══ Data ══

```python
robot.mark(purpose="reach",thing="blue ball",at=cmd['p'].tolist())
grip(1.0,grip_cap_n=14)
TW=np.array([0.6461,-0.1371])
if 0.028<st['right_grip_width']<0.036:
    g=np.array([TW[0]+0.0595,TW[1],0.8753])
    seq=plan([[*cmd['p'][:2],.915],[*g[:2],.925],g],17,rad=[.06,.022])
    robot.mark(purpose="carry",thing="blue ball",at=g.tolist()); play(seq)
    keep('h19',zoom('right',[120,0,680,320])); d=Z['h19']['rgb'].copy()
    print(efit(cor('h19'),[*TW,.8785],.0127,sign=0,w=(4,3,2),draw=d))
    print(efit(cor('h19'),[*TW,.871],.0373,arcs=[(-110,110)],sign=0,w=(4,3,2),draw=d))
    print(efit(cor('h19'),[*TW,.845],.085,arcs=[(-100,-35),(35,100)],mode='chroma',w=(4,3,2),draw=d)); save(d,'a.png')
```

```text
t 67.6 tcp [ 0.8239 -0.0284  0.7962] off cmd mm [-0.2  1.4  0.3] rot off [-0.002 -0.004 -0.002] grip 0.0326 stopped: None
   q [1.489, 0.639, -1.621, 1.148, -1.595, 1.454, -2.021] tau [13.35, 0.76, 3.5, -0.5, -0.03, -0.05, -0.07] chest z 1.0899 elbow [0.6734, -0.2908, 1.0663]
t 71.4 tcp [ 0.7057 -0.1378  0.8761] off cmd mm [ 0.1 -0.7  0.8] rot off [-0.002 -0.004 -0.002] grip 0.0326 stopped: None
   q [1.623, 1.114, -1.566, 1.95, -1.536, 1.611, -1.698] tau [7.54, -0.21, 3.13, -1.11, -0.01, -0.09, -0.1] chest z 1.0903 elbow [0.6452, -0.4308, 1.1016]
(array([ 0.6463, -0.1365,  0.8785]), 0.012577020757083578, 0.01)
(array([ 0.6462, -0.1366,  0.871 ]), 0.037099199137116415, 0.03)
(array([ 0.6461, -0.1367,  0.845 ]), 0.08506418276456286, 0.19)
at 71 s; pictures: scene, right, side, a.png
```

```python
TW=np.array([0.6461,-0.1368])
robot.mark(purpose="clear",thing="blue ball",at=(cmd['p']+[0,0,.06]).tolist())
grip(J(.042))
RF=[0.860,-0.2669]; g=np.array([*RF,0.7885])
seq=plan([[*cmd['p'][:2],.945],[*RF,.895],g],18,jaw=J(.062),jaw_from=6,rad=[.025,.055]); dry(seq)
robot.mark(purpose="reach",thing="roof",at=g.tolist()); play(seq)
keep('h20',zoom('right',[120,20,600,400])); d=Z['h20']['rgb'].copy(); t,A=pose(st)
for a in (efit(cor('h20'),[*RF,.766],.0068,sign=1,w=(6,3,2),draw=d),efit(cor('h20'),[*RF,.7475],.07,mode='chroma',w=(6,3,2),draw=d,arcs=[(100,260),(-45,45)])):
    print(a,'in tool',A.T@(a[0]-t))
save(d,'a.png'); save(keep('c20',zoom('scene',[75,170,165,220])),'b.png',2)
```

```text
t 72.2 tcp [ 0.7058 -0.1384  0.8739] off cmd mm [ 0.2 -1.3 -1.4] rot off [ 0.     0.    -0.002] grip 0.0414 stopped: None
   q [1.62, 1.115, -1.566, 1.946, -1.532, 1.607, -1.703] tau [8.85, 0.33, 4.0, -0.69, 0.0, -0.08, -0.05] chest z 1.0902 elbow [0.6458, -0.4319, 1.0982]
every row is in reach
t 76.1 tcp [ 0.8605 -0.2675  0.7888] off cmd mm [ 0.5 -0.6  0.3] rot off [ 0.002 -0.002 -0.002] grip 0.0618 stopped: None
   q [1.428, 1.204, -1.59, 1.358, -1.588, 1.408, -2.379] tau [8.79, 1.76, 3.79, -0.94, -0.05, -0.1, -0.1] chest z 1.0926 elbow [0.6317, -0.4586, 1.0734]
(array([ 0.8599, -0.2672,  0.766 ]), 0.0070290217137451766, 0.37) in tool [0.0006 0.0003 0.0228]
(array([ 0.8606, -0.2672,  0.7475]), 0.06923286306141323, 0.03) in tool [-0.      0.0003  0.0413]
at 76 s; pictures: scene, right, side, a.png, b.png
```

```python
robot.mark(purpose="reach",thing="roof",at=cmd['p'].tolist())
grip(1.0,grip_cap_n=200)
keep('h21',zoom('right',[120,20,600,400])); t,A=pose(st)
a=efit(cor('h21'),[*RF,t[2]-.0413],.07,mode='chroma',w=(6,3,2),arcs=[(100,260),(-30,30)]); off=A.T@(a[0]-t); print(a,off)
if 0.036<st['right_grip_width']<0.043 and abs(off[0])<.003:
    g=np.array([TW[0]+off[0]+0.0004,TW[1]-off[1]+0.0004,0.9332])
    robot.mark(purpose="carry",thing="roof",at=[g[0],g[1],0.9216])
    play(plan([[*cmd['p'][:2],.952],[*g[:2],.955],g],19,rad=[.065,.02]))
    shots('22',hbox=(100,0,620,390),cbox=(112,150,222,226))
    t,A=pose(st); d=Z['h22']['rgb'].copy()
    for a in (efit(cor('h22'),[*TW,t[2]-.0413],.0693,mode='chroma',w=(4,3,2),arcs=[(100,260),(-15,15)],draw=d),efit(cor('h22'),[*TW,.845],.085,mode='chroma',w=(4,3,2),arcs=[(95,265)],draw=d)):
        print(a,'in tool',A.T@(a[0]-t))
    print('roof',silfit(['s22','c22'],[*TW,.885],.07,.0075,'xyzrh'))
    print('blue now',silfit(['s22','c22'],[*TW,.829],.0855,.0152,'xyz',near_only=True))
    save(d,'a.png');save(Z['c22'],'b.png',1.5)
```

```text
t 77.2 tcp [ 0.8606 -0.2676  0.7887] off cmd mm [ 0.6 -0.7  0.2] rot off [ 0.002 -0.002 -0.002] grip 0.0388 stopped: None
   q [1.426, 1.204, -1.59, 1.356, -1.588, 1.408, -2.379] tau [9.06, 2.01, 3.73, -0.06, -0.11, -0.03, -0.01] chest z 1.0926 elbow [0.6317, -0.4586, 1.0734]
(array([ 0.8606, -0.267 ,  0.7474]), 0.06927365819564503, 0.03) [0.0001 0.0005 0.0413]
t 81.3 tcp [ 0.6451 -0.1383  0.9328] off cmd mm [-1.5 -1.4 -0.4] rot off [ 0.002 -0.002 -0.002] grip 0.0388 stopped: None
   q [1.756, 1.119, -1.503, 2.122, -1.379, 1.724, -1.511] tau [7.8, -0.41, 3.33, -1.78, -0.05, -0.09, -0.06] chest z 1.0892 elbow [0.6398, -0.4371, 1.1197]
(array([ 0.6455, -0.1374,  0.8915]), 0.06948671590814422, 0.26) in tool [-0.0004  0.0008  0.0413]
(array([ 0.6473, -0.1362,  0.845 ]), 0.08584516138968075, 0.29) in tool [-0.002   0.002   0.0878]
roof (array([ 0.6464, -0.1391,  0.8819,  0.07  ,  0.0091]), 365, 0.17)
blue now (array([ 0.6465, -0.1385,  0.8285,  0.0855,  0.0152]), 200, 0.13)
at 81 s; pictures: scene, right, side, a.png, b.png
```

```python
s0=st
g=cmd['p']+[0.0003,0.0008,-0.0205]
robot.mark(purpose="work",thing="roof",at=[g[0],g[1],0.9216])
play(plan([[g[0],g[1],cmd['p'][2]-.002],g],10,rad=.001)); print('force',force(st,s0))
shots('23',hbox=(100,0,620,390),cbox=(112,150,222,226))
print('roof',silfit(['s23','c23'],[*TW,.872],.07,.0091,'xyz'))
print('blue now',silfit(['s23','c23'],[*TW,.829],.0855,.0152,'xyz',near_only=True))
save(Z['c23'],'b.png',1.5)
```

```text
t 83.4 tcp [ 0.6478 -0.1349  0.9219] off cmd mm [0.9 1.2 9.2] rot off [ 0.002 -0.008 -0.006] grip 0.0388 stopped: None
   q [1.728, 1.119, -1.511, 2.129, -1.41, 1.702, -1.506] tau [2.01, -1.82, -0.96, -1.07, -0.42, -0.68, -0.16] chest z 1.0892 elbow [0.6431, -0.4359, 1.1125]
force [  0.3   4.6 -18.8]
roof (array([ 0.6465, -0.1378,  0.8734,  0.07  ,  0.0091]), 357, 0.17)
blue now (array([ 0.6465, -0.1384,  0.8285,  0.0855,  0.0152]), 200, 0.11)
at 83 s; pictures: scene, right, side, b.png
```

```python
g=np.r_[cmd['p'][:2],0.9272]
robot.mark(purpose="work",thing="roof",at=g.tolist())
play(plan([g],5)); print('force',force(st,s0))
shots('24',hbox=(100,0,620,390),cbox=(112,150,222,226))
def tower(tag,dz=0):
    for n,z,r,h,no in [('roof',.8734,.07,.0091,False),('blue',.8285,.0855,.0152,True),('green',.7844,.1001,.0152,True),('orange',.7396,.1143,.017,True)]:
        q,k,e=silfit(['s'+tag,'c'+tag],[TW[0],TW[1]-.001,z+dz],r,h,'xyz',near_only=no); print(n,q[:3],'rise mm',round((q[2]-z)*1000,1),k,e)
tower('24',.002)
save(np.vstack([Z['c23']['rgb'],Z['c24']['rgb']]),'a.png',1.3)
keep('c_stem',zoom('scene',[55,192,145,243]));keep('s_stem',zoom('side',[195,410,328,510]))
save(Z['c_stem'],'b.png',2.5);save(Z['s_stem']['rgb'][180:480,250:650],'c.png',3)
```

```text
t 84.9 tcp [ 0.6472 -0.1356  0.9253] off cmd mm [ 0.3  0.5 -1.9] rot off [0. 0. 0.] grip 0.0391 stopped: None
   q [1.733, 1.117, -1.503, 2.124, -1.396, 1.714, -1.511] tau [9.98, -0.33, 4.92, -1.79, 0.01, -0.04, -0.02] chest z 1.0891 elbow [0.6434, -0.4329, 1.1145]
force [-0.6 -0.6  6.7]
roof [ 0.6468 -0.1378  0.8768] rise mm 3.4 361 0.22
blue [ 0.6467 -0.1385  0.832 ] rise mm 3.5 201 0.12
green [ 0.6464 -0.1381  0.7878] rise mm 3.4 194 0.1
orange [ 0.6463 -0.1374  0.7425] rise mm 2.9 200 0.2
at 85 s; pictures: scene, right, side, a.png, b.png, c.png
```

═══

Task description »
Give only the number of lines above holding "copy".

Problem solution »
3